The high-pitched whistles from the spring peepers (the inch-long critters' vocal sacs inflate to amplify their calls) were so loud that I had to cover my ears at times. In harmony, hundreds of wood frogs were calling, making a lower-pitched sound more like hens clucking or ducks quacking. In the pool, the frogs were chasing, tangling and whirling with each other in various stages of procreation. "This is nuts!" Lapham shouted above the din as he stuck his GoPro camera into the pool.

Then Servis, Sunnyside's conservation director, and her husband, Ed Myers, a herpetologist, found the salamanders. Once I knew where they were coming from, I could watch, with my headlamp, their slow-motion purple parade as they crept from behind rocks and trees and toward the water, which they can apparently smell. Once in the pool, they were far more dexterous, swimming as though they had spent their lives there. They busily circled each other at the bottom of the pond, occasionally swimming to the surface for a quick gulp of air and then returning to their business.
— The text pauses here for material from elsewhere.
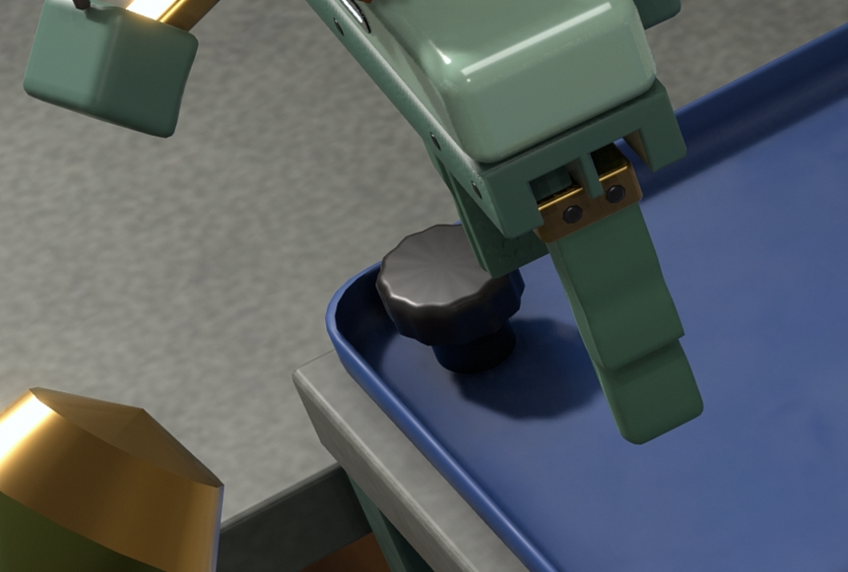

In another, less murky pond nearby, we could see the results of their labors: the white spermatophores on the bottom of the pool, and the improbably large egg sacs stretching from branches in the pond.

As I watched these animals nearing the end of their painfully slow migration, I fought the urge to pick each one up and help it over the last few yards and into the pond. They didn't need my help. Lapham had already given them everything they needed, by rebuilding a small piece of the habitat that has sustained the spotted salamander for millions of years. Nature would take care of the rest.